Multi-specialty denial code (Updated for 2026)

Multi-specialty denial code

Quick Explanation

Denial code CO 252 occurs when multiple providers of different specialties within the same practice group bill for services, such as evaluation and management visits, rendered to the same patient on the same calendar day. Payers often flag these subsequent claims as duplicates or overlapping concurrent care unless the distinct medical necessity, separate specialties, and independent evaluations are clearly documented.

Common Causes for CO 252

Denials with code CO 252 typically happen for the following specific reasons:

How to Prevent CO 252 Denials

To avoid receiving this denial in the future, implement these specific checks:

Appeal Letter Template for CO 252

If you believe this claim was denied incorrectly, you can use the following template to submit an appeal.

[Your Practice Header]
[Date]

[Payer Name]
[Appeals Department Address]

RE: Appeal for Claim [Claim Number]
Patient: [Patient Name]
ID: [Patient ID]
Date of Service: [Date]
Denial Code: CO 252 - Multi-specialty denial code

Dear Appeals Department,

I am writing to appeal the denial of the above-referenced claim, which was denied with code CO 252: "Multi-specialty denial code".

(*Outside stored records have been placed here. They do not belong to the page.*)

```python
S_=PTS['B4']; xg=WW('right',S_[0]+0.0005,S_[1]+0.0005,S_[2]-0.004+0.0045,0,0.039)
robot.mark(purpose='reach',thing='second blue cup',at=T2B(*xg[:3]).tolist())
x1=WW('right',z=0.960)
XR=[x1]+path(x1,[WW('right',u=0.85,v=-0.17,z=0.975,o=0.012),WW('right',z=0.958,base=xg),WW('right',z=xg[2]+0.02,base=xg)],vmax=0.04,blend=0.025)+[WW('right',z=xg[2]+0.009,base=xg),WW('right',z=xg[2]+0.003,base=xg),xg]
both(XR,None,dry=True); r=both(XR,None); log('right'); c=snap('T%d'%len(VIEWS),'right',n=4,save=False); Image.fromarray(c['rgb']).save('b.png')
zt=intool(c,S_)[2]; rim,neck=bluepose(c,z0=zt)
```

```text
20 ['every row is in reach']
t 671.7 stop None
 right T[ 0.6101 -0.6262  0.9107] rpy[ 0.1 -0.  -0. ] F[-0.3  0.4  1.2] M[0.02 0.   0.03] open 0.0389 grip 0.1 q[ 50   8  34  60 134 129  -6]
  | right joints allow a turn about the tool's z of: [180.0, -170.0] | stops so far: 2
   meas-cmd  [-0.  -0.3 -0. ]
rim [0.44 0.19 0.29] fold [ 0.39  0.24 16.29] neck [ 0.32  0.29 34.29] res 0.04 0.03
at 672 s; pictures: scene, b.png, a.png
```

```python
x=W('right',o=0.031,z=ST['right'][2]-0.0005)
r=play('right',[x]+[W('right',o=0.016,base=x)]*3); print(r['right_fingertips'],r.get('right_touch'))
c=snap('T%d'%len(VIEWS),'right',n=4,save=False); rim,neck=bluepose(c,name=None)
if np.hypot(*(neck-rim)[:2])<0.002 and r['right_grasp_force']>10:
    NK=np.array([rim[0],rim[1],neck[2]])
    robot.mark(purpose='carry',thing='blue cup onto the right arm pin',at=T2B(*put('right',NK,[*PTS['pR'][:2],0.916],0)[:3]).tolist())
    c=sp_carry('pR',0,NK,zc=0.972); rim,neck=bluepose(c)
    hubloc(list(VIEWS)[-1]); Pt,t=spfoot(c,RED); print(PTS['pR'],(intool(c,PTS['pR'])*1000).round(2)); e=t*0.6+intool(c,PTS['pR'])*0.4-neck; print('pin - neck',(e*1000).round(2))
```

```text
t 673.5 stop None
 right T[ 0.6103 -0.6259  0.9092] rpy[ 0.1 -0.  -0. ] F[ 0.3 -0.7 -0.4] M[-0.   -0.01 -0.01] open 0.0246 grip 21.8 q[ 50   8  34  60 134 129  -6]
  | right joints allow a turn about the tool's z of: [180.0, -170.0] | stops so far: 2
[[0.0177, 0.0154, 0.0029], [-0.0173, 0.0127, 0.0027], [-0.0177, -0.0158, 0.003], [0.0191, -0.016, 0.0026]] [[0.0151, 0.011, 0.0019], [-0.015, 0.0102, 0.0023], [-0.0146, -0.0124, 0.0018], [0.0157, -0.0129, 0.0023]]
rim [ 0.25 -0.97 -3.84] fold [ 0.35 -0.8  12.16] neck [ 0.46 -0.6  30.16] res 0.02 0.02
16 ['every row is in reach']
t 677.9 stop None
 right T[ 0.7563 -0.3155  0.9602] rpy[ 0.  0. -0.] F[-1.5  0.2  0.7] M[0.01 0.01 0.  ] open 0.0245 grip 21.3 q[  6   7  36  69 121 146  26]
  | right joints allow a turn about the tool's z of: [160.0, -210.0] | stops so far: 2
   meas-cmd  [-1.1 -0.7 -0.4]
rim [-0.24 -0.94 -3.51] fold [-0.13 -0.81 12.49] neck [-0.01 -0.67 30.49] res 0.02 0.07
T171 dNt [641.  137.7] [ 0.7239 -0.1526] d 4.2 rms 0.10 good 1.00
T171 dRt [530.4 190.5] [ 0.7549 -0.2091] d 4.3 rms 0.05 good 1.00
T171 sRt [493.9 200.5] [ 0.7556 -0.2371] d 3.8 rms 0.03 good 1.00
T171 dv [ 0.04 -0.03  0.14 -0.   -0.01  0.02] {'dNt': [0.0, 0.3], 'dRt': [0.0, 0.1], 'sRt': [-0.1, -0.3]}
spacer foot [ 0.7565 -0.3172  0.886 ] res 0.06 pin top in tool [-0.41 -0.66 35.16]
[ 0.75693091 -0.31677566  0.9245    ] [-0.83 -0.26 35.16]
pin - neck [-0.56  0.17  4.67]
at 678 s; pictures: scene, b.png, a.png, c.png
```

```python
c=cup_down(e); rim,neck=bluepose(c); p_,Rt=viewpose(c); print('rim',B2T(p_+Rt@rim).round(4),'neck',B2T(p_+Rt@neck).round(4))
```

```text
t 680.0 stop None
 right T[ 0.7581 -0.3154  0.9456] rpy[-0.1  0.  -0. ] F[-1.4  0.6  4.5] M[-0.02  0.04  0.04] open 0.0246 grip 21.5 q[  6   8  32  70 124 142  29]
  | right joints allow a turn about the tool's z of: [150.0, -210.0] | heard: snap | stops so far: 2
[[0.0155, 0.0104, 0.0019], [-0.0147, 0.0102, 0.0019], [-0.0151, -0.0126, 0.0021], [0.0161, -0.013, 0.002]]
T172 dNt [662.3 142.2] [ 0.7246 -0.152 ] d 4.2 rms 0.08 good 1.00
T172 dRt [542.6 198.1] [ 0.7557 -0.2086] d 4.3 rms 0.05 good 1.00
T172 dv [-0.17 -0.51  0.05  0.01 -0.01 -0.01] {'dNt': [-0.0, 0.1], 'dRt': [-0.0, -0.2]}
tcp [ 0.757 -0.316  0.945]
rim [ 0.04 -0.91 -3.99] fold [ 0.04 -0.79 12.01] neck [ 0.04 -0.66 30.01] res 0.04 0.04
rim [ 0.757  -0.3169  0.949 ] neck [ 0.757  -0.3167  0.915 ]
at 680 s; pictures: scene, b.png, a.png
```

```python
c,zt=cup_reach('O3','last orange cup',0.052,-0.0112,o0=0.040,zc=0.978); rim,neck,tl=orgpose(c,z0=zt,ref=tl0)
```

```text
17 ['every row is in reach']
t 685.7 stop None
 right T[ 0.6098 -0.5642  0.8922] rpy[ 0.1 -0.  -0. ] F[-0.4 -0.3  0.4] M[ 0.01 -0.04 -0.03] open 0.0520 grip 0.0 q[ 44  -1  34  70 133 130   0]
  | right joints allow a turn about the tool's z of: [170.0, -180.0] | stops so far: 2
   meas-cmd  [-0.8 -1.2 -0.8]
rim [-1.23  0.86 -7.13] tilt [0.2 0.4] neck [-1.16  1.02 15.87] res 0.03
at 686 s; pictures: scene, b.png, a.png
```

We are appealing the denial of the enclosed claim under code CO 252 regarding multi-specialty concurrent care. According to the Centers for Medicare & Medicaid Services (CMS) Claims Processing Manual, Chapter 12, Section 30.6.5, physicians in the same group practice who are of different specialties may bill and be paid for evaluation and management (E/M) services rendered to the same patient on the same calendar day, provided the diagnoses are distinct and medically necessary. The enclosed documentation clearly demonstrates that the patient was evaluated by two different specialists for entirely separate clinical conditions requiring independent medical decision-making. We have enclosed the relevant clinical notes highlighting these distinct diagnoses and request that this claim be reprocessed and approved for full payment in accordance with CMS guidelines.

Attached please find:
1. A copy of the original claim.
2. The relevant medical records supporting the service.
3. [Any other supporting documents].

We respectfully request that you reprocess this claim for payment.

Sincerely,

[Your Name]
[Title]
[Practice Name]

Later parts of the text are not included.